Today – it is long gone.

Prior to the Jet Age at Friendship Airport, there were classic pistonliners—Douglas DC-4s, DC-6s, the more advanced DC-7, the Lockheed Constellation and Super Connie, Convairs and Martins, and the Boeing Stratocruiser. There were also the older tail dragger DC-3s and Boeing 247s for the shorter runs. When it was time to fly, those big radial piston engines would fire and sputter with a whole lot of drama, then, begin to act like they could actually get a plane off the ground.
When jets arrived at the cusp of the 1960s, it was a whole new dimension in flying. They made a tremendous amount of noise and delivered thick clouds of black smoke. They could be heard for miles around. While jets became a huge environmental issue not to mention unacceptable noise for airport neighbors, I loved the excitement of jets. Ironically, I never flew on those classic radial pistonliners. My first plane ride was on a United Air Lines Boeing 720 to the old Kansas City Municipal Airport to see relatives on the way to Hawaii in 1961.
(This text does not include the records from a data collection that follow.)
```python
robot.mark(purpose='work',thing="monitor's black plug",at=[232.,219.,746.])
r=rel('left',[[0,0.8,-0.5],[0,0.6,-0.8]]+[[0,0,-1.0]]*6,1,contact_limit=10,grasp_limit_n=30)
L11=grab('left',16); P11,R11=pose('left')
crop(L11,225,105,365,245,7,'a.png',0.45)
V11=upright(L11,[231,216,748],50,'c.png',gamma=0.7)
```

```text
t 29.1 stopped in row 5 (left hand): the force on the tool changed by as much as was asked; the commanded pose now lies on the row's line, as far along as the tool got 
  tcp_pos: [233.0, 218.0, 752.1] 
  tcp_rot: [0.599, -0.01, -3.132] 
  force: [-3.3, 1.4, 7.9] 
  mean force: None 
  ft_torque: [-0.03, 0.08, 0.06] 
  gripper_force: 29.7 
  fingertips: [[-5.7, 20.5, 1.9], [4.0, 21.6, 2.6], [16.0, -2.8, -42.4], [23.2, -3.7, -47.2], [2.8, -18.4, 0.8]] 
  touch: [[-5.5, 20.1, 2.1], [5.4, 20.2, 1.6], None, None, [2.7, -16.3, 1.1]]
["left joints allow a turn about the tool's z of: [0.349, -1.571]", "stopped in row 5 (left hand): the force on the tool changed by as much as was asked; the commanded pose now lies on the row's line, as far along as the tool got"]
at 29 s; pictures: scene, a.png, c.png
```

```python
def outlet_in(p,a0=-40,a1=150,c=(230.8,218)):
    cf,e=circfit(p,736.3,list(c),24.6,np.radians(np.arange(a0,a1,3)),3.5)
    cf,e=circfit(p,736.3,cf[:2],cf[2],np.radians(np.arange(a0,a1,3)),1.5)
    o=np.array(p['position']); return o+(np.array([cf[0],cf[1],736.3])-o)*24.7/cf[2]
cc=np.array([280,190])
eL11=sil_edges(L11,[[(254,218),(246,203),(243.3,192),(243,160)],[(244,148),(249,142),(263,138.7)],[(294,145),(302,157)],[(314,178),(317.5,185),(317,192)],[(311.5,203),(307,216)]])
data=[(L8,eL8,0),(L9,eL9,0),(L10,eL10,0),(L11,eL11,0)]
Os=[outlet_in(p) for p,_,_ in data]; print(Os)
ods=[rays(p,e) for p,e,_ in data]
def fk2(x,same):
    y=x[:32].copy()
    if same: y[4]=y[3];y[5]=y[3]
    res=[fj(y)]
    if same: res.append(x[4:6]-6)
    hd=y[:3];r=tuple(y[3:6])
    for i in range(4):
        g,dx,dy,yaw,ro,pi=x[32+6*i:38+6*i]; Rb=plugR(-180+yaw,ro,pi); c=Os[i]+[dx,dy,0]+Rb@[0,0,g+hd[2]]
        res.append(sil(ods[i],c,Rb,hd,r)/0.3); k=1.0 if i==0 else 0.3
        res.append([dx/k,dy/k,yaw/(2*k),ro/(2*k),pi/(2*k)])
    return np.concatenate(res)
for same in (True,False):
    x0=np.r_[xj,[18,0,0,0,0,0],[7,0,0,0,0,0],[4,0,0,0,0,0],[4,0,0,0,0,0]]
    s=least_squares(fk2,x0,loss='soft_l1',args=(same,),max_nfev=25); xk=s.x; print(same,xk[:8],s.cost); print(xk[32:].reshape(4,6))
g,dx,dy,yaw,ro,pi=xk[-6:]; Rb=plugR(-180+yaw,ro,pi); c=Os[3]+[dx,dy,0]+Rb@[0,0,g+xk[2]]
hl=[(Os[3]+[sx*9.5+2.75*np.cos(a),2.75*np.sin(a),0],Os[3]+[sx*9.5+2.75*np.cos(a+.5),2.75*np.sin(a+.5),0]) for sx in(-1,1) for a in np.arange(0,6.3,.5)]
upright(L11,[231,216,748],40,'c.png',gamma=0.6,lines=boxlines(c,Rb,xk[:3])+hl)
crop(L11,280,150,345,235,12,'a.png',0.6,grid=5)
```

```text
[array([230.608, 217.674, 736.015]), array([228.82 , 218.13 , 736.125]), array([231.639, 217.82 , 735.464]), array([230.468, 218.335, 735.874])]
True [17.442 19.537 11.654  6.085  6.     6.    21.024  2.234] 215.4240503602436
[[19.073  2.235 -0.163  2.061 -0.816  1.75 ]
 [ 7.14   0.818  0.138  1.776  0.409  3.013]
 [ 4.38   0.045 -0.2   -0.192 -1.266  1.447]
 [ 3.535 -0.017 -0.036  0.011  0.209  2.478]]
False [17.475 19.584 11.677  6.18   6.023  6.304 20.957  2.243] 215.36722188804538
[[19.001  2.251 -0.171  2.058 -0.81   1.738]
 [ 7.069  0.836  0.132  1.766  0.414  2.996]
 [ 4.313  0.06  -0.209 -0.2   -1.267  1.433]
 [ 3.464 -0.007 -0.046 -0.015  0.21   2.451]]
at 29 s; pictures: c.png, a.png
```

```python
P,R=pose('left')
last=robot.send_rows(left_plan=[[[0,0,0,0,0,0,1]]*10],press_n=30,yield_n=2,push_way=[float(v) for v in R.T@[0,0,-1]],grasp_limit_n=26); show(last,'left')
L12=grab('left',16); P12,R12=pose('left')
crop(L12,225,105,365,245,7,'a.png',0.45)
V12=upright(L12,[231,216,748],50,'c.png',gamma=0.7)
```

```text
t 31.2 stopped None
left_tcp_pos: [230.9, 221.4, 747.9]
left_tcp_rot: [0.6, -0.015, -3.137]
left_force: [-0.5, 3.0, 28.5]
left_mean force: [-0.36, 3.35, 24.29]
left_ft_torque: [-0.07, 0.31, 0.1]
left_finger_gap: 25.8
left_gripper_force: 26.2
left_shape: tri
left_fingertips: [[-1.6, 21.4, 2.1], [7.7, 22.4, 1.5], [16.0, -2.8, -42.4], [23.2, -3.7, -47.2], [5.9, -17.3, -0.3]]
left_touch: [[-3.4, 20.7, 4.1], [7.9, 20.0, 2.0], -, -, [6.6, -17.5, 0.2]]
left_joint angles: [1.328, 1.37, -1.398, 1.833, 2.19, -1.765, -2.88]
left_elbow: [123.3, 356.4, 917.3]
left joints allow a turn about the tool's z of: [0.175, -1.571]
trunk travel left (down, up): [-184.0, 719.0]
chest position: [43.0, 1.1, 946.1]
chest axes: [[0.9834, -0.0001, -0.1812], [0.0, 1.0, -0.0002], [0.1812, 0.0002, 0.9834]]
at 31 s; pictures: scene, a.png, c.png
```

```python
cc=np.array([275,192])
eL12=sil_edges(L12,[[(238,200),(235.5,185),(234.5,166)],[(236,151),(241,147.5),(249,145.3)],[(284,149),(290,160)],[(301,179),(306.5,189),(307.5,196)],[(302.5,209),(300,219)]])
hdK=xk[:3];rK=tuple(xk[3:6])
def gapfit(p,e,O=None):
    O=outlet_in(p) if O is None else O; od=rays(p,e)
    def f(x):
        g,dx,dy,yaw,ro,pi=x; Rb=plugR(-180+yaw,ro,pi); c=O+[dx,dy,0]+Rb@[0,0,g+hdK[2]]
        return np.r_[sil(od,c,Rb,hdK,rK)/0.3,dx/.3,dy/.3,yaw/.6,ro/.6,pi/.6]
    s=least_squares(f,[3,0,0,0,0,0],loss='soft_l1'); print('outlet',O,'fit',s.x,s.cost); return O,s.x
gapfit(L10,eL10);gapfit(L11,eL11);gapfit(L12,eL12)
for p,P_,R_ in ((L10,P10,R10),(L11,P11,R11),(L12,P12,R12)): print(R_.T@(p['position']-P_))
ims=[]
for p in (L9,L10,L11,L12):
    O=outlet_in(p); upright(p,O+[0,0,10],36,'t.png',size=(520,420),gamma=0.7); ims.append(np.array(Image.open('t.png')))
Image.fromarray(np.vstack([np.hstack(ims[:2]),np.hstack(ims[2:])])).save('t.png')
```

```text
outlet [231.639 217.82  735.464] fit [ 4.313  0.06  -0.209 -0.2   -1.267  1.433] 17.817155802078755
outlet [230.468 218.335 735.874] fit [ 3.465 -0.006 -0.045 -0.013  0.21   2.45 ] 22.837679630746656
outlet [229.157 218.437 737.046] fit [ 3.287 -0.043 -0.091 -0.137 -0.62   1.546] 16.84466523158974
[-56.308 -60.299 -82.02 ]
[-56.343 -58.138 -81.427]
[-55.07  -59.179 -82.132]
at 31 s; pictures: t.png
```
There was such an aura of excitement about flying in those days. The roar of raw low bypass turbofan engines instead of the howling low-octane hairdryers we have today. Jet travel back in the day was aviation on the edge. Boeing 707s, Douglas DC-8s, and the Convair 880/990 jets just didn’t have enough power. There was just not quite enough thrust to get all that china and silverware “pie-in-the-sky” stuff off the ground. That made a takeoff with maximum fuel load from Baltimore to San Francisco a white-knuckle experience. Well into the takeoff roll, we began to wonder if the darned thing would fly.
Those early jet age Boeing 707 “water wagons” left a trail of black soot in the air long after they were gone. They were nicknamed “water wagons” due to their water/ethanol injected Pratt & Whitney turbojets, which needed help making thrust. Water to cool the intake charge. Ethanol to aid combustion. If you were in the back of a 707 in those days, the exhaust roar was deafening. It was unsettling to a first-time flyer. My mother saw glowing hot embers coming from the jet exhausts and poked my father in the ribs—“What’s wrong with the engines?” She just didn’t understand and hung on tight.

Where I grew up just outside of Washington, D.C. we had three airports—Friendship at Baltimore, Washington National on the Potomac (I am an old school born and raised Washingtonian, I refuse to call it “Reagan” National) and the new Dulles International Airport out in rural Virginia. National and Friendship had the best observation decks and viewing locations, which brought planes up close and personal. It was an exciting time to be alive.
Washington National Airport’s vast panoramic observation deck put you nose-to-nose with Eastern’s classic Electras, DC-9s and 727s. They’d push and you’d hear the air starters go to work spinning Pratt & Whitney’s vintage JT8D turbofan engines. They’d whirl on the starter—ignition on, then fuel, followed by the concussive light-up of a vintage fan jet. For a guy like me, it was thrilling.
It was a huge rush to hear them and they made an incredible amount of noise. To me, it was a symphony—so moving. A friend of mine said it was like hearing a baby cry when they’d spool those old Pratts off idle power to get the plane moving. The raw sound of jet power. Two miles away down the runway at National, you could hear those Pratts clear their throats and begin their roll down the 6,800 foot runway. At times on a hot day with a full load, 727s and DC-9s struggled to get off the ground and passed right over you if you were sitting in the parking lot on Gravelly Point.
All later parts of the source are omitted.